In the introductory chapter, co-editors Dick Smakman and Patrick Heinrich review the development of sociolinguistic research related to language in the city. Scholars began by studying regional dialects, mainly in the US, Britain, and Western Europe where nation-building ideology was incorporated, and then broadened in scope to include non-Western cities where international migration often takes place. As diversity increases in the ‘new’ cities, the language issues studied give rise to new theoretical approaches and methods in capturing interesting facts regarding “inter- and intra-speaker language variation” (Smakman & Heinrich, 2018, p. 4). Following the introductory chapter, Florian Coulmas discusses issues related to urbanisation. Large cities began to develop in Europe before World War I where migration occurred from countryside to cities. After the 1950s, urbanisation accelerated in the developing world—more cities began popping up in Asia and Africa.

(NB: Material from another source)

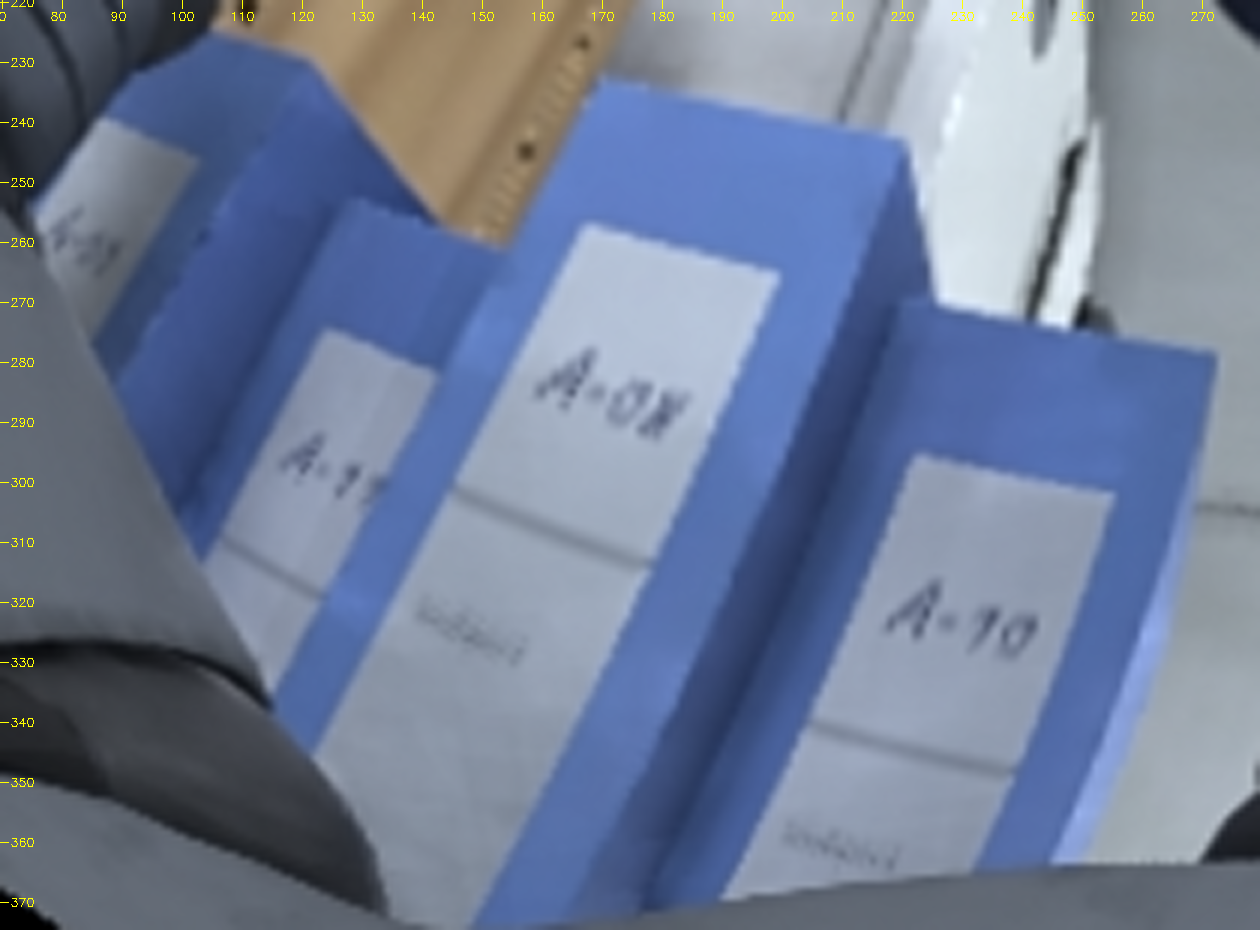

In the 21st century, cities such as London, Paris, Madrid, and Amsterdam are not like what they used to be—instead, they have become very diverse due to people from different backgrounds, languages, and communicative practices interacting together and bringing social changes that were motivated by technology. Coulmas concludes that today’s sociolinguistics will continue to be judged about inequality due to new hierarchies of languages and influences of migration and technology.

In the first chapter of Part 1, Reem Bassiouney and Mark Muehlhaeusler locate their study in Cairo. They begin with a brief history of the development of Cairo, which now hosts landmarks that contain foreign names. In terms of economic development, Cairo headquarters many large and international companies with many malls, which are similar to those in the US, displaying global brands both in the original Latin alphabets and ‘Arabized’ form. The focus of this chapter is on linguistic diversity and linguistic ‘centralisation’ in the sociolinguistic ecology of Cairo. Decades ago, Egyptian Arabic was brought into Cairo due to migration from rural areas. However, Standard Cairene Arabic is used by government officials and professionals despite not being the official language of Egypt. Due to economic pressure, Arabic speakers tend to use Standard Cairene Arabic because it is associated with the identity of being an Egyptian. This situation demonstrates the association of Standard Cairene Arabic with political conflicts in Cairo.

In the second chapter, Roland Terborg and Virna Velázquez look at language diversity in Mexico City. Mexico has a population of 112 million inhabitants and a total of 290 living languages. As the capital of Mexico, Mexico City hosts 8.7 million inhabitants. Migration from the countryside to Mexico City is popular due to lack of job opportunities in local communities. Terborg and Velázquez give a brief sociolinguistic history of Mexico City to illustrate its linguistic, cultural, and social complexity. They then describe the linguistic situation in a street corner located at Avenida Universidad where there are many small businesses, such as a butcher shop, a restaurant, stores for snacks and beer, a French college, and a fruit and vegetables van, but very little linguistic diversity was observed. They conclude that although Mexico City is considered a megacity, its multicultural and multilingual characteristic is weakening due to the growing use of the Spanish language in the public domain while minority languages are only heard in the private domain.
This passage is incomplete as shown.